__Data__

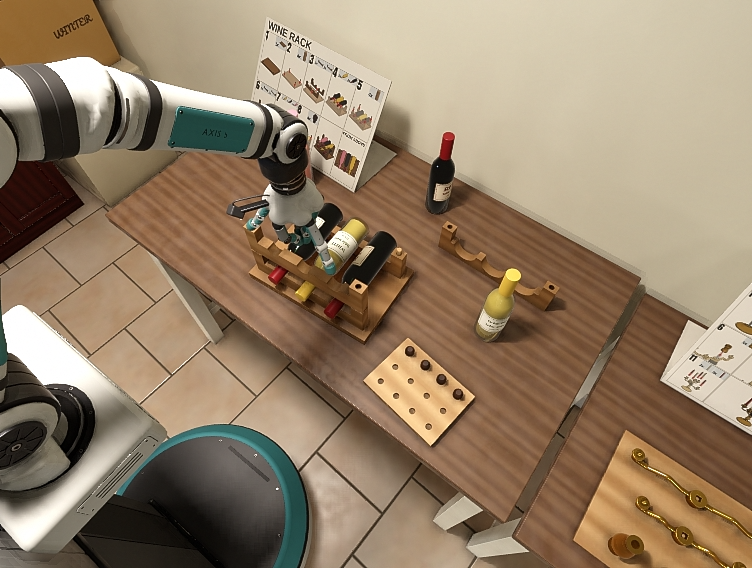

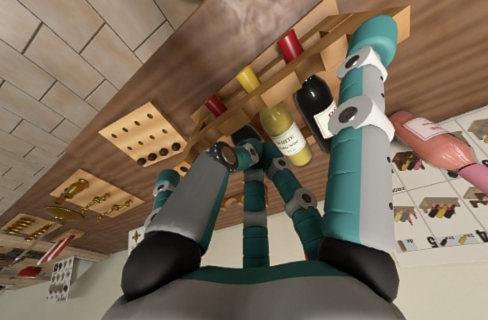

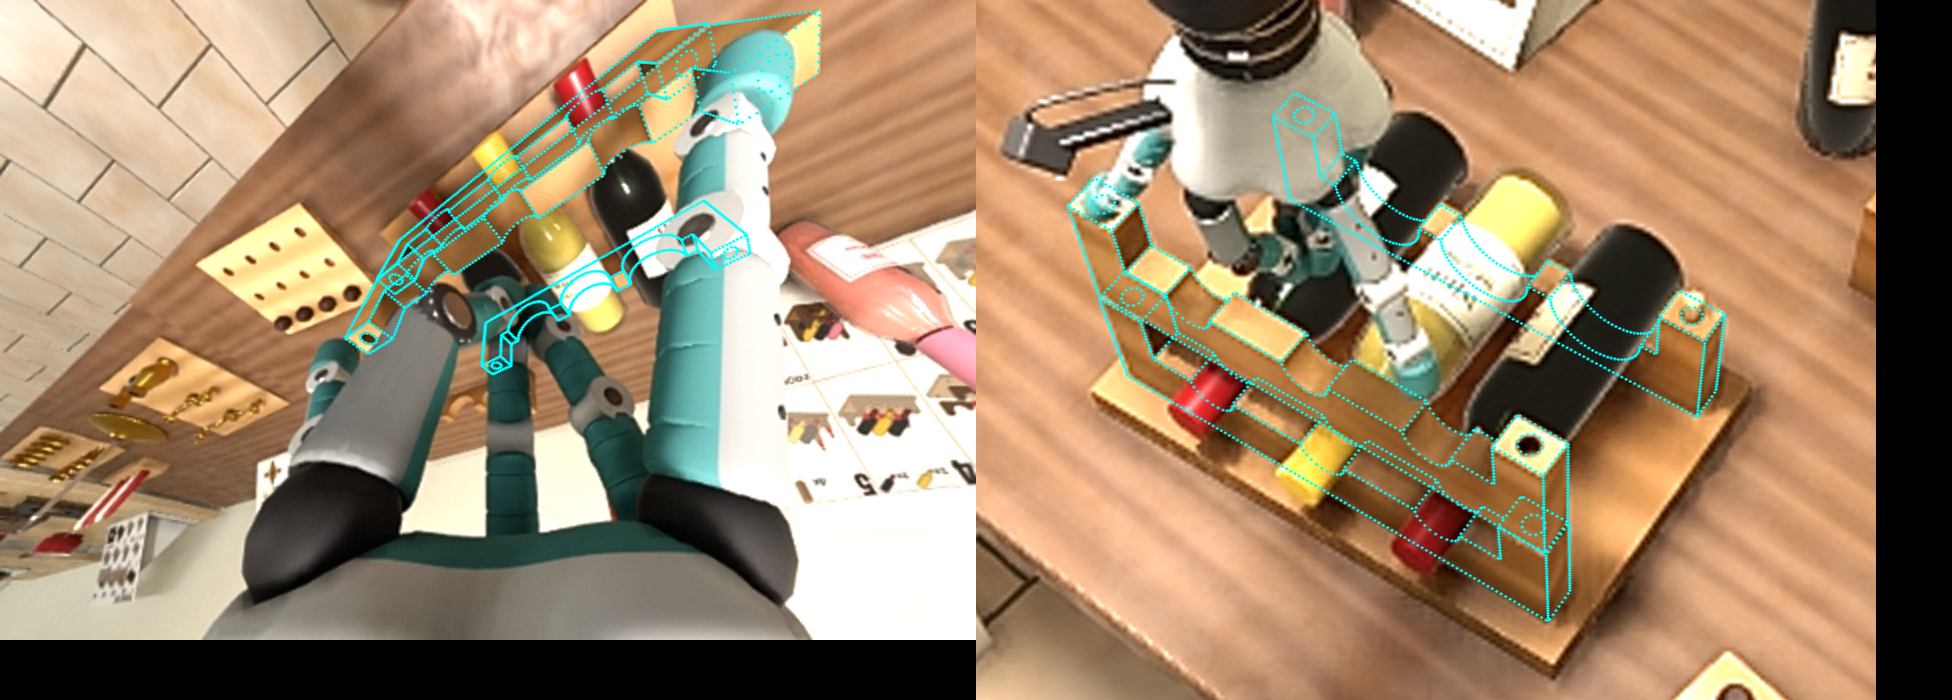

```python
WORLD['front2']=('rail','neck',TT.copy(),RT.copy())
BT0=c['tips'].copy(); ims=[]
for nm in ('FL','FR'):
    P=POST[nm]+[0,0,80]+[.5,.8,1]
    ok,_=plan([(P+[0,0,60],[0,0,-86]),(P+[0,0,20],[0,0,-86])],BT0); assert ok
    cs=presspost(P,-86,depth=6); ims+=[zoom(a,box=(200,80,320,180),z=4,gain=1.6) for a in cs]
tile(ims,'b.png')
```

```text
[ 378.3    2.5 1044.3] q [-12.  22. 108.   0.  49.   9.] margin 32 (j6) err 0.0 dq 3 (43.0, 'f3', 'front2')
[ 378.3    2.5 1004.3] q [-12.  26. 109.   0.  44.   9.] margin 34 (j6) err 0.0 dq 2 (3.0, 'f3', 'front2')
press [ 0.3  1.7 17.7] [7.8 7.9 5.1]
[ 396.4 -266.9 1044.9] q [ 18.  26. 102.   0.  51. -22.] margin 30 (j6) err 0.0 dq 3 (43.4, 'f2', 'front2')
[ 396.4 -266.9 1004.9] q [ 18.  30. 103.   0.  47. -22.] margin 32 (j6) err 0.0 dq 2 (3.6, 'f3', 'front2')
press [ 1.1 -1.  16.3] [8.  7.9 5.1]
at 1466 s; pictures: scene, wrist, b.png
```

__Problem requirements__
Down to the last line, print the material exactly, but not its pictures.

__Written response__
```python
WORLD['front2']=('rail','neck',TT.copy(),RT.copy())
BT0=c['tips'].copy(); ims=[]
for nm in ('FL','FR'):
    P=POST[nm]+[0,0,80]+[.5,.8,1]
    ok,_=plan([(P+[0,0,60],[0,0,-86]),(P+[0,0,20],[0,0,-86])],BT0); assert ok
    cs=presspost(P,-86,depth=6); ims+=[zoom(a,box=(200,80,320,180),z=4,gain=1.6) for a in cs]
tile(ims,'b.png')
```

```text
[ 378.3    2.5 1044.3] q [-12.  22. 108.   0.  49.   9.] margin 32 (j6) err 0.0 dq 3 (43.0, 'f3', 'front2')
[ 378.3    2.5 1004.3] q [-12.  26. 109.   0.  44.   9.] margin 34 (j6) err 0.0 dq 2 (3.0, 'f3', 'front2')
press [ 0.3  1.7 17.7] [7.8 7.9 5.1]
[ 396.4 -266.9 1044.9] q [ 18.  26. 102.   0.  51. -22.] margin 30 (j6) err 0.0 dq 3 (43.4, 'f2', 'front2')
[ 396.4 -266.9 1004.9] q [ 18.  30. 103.   0.  47. -22.] margin 32 (j6) err 0.0 dq 2 (3.6, 'f3', 'front2')
press [ 1.1 -1.  16.3] [8.  7.9 5.1]
at 1466 s; pictures: scene, wrist, b.png
```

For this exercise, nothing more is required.